I remember when you sent me the recap video of your session.

SPEAKER_01

Yes. Jenny uploaded a TikTok recapping our session. We'll link it in the show notes. Yes for sure.

SPEAKER_00

And was it mentioned there the whole your heart being okay? Uh I did cry. I I was watching it and I was like, oh, okay. But I don't even think I when you asked me what do I love most about you. Yeah. You know, I don't remember, yeah. I didn't remember that. And I didn't remember it when we were recording. Yeah, yeah. You know? Yeah. Mayor. My girl. Yeah. It's kind of funny to be able to look back on your life and pinpoint the moments where it all changed. Because when you brought home this cute fucking cat, I don't think in your mind it was like, oh, and then I'm gonna start this healing journey. I'm gonna start this healing journey and I'm gonna like love so openly because of her, like, right, you know, but to be able to look back on that is such a gift.
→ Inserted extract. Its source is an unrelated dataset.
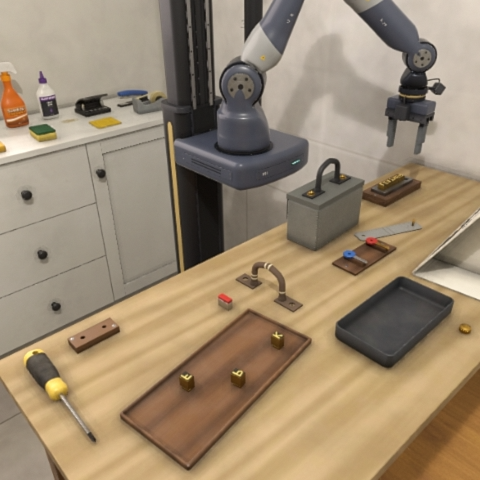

And you have her in your life still, and you you can still, you know, give her those snuggles and and thank her, and yeah, you can be so present with her. And I love that you just did, because you for a long time you were talking about doing a session. Yeah. But like with everything else in life, it panned out exactly as it was supposed to. It did. Because who knows if another communicator was gonna tell you these things.

SPEAKER_01

Right. And like the timing of me writing the story. I you know, I feel like that's kind of why I held off on mentioning it here, because I was like, I don't know what I've strongly taken away from it yet. It was like the universe was saying, like, hold on, like you'll you'll make that connection. Because I didn't feel ready to share it yet. I was like, what am I gonna say? Yeah, yeah. And you were like, I think you were like, I don't care, just you want to know everything. Selfishly, just tell me exactly what happened during the session because I want to know. Yeah. And I felt that, but I was like, I don't feel like I'm there yet. Yes. And then all of a sudden, I was there. Like, how did she know that? You know, we keep mentioning how she feels like this really innocent toddler, but like, okay, you fucking knew. Yeah. You could just observe that mom was on her healing journey. Like, I don't know. And um, I guess because I always feel like I have to like bring it back to people who don't have the same exact life or the same exact perfect little cat at home. But it's just like I think that no matter what your life looks like, I think that if you can take a second to just see how much you've grown and think about what it was that ignited that growth in you, we can just take a moment to honor it and give it all of our gratitude. You know?

SPEAKER_00

Can we just go straight into my story? Did we wrap it around? Did I say my story? Should I bother? Yeah. Exactly. Exactly. Yeah. Yep.

SPEAKER_01

Because I didn't write that, but I felt called to say it all of a sudden. Of course you did. Of course you did. Anyway, um, I'll just end it with love you, mayor. Love you, Mare. Love you all cats. Love you all cats. Get a cat, everyone. I want one.

SPEAKER_00

Do you? Yeah, but Jomar's allergic, but I'm still like, because Sana's not allergic to cats. She is allergic to dogs. Yeah. But she's not allergic to cats. I'm feeling called to. My sister sent me a screenshot of this thread she saw where this guy was talking about, like, oh, when I first started exploring like astral projections and stuff, you know, I noticed that my cat started following me around. And and I was like, oh, that's weird. Like, I hope he knows what he's doing, where he's going. And then suddenly he opened his own fucking portal and dipped. And he was like, I guess I was the one who was new to this. That's what I'm fucking saying.

SPEAKER_01

That's what all these animal communicators are saying. That like they spend their time sleeping because they're not fucking here. I love it. That's what I'm saying. They're so healing. It's so cool. It's fucking sick. Yeah. Yeah. And that's why I was kind of like hope, I guess not hoping is the wrong word. I was like curious to see if Mare would reveal some ancient secret knowledge of the universe. Because obviously she's fucking part of this, but she was like, I like blankets. I want to be shooting.

SPEAKER_00

No, but she still did though. She still did the wisdom is there. The wisdom is there.

SPEAKER_01

Yeah. So my girl.

SPEAKER_00

My girl.

SPEAKER_01

Love you, Mare. Thank you also to Jenny. Yes. Obviously, highly, highly recommend if anyone is curious to know what their own pets are trying to tell them. Cool.

SPEAKER_00

Love it. Beautiful. Thank you. I was so excited for this one. Yeah. Yeah. And I know everyone else is gonna fucking eat this shit up. Dude, love it.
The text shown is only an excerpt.